「日本語の乱れ」に関しての本はこれまでに「言葉」や「日本語」に関しての本で繰り返し取り上げているのだが、もっとも乱れているのではなく「変化」であると主張してきた。しかしその変化を相容れない考えから「乱れ」と捉えて批判しているとも書いたことがある。もっとも学問、特に言語学においては「乱れ」という概念は存在せず、単なる批判材料となっていることも否めない。
そこで本書である。日本語に限らず、言語は様々な「変化」を遂げているのだが、日本語はどのような「変化」があったのかを取り上げている。
Ⅰ.「一般的なルールから見た変化」
日本語に限らず、様々な言語には一般的な「ルール」がある。その「ルール」とは、名詞・動詞などの言葉の構成や用法といったものが細かく定められている。しかしながらルールは未来永劫変わらないわけではなく、常々変化を遂げてきている。その「変化」の中には若者言葉といったものも取り入れられている現状や、イントネーションなどの変化もある。
Ⅱ.「現実の言語現象から見た変化」
言葉の変化は、「文化」の起因もある。先日「モダン語の世界へ―流行語で探る近現代」の本でも取り上げたのだが、「モボ」や「モガ」の出現により、「モダン語」ができたことにもあるように、時代、それも「流行」の文化から生まれ、変化した経緯もある。本章ではJ-POPや新商品にまつわる所からの変化、さらには本書は論文であるため、大学生のレポートの表現の変化も取り上げている。
Ⅲ.「新語や慣用表現から見た変化」
常々新しい言葉が生まれる。出処も様々であるが、特に外来語から派生して生まれることもあり、特に海外の文化が入り始めた後から外来語は数多く入るようになった。特にカタカナ語を多用する方々もおり、世代によっては理解できないといった方々もいる。
また本来言うべき言葉が慣用表現で変わることもある。
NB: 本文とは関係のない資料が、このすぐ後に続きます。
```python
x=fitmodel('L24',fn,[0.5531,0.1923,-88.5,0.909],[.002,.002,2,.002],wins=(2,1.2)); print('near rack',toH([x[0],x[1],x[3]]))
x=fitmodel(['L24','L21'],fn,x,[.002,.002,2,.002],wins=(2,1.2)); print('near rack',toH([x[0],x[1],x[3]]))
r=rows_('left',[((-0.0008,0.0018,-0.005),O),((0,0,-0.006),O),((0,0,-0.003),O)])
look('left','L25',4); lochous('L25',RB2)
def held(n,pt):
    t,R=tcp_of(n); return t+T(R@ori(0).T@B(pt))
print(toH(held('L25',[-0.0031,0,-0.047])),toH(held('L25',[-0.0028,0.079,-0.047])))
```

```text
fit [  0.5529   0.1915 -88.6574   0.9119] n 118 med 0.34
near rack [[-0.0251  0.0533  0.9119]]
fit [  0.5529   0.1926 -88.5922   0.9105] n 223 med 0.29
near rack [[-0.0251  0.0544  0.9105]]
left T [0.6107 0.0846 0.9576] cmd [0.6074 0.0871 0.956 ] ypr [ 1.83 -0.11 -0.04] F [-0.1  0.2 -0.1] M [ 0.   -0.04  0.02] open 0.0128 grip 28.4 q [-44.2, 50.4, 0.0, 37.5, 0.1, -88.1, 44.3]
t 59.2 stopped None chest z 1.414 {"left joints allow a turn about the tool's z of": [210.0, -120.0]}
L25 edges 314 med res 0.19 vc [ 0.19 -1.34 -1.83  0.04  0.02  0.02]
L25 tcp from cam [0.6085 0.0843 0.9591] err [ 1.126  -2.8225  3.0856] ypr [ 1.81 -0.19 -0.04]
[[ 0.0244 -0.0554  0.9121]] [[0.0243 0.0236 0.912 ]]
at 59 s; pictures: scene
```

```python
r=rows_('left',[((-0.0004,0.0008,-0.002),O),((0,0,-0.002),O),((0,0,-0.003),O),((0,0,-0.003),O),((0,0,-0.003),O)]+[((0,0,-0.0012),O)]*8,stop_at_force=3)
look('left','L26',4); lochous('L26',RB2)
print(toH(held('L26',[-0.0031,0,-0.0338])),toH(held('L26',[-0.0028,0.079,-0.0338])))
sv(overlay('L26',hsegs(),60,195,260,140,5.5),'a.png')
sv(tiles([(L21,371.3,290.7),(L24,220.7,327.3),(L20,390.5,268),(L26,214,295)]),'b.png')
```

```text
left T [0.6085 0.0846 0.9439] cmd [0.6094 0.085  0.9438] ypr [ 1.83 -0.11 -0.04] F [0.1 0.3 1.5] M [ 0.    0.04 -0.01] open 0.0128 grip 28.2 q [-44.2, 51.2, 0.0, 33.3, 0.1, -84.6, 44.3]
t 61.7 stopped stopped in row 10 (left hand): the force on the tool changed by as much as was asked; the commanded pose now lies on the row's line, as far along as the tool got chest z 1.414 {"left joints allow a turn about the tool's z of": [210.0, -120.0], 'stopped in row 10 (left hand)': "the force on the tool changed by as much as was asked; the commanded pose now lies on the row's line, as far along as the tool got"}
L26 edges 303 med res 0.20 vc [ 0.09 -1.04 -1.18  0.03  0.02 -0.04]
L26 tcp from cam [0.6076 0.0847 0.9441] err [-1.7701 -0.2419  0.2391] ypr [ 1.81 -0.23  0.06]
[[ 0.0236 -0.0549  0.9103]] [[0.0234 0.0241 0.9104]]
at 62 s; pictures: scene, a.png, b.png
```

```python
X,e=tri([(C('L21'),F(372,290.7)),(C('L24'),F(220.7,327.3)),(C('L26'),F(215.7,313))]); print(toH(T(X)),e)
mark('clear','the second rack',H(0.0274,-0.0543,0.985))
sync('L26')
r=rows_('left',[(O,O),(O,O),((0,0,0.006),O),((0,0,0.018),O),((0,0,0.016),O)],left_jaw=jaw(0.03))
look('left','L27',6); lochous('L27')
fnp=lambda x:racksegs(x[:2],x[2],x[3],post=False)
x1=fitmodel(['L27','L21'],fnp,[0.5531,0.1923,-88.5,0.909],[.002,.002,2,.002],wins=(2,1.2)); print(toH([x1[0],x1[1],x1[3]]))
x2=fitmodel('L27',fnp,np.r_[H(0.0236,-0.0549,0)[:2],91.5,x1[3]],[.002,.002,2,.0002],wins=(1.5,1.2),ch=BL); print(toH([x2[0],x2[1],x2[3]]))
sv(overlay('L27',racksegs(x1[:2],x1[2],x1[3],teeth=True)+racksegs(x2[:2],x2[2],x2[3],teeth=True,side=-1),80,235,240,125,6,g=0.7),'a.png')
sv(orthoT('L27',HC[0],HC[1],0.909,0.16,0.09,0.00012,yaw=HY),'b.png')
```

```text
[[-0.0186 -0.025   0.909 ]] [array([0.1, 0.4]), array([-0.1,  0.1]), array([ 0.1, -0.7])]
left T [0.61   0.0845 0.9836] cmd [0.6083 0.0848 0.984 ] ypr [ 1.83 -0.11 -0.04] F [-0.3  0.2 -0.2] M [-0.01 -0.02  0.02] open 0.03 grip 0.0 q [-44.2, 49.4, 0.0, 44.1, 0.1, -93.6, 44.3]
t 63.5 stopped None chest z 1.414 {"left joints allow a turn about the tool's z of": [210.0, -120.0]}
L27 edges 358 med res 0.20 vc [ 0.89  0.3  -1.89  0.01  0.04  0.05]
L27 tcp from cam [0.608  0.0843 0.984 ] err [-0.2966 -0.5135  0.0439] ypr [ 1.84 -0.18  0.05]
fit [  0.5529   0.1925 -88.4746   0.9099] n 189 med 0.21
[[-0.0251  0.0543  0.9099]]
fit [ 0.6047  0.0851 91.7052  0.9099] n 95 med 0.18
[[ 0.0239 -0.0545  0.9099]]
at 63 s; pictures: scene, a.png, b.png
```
特に有名なところでは「消耗」や「独壇場」がある。前者は本来の読みは「しょうこう」だが、そういう人はほとんどおらず、「しょうもう」と読む人がほとんどである。また後者も、一人舞台を表す言葉だが、本来は「独擅場(どくせんじょう)」と表す。しかしながら土塊(つちくれ)の「舞台」を表す「壇(だん)」と表すことがほとんどである。ちなみに本章では他にもメディアでも取り上げられた「爪痕を残す」もある。
Ⅳ.「教育や社会の面から見た変化」
言葉は変化するが、教育や社会の場でも使われ、それが起因となり変化することもある。環境や教育の「変化」もまた言葉の変化の要因としてあるという。
先の東京オリンピックではスケートボードの種目にてNHKで放送していたとき、解説が独特な表現で語っていたことが取り上げられたことがある。言葉の変化は様々な要因があるのだが、こうした所でも変化の要因にもなると考えられる。その一方で、日本人の多くは「変化」を嫌う。変化を忌避するあまりに「日本語の乱れ」といった言葉が出てくるのではないかと本書を読んで再認識してしまう。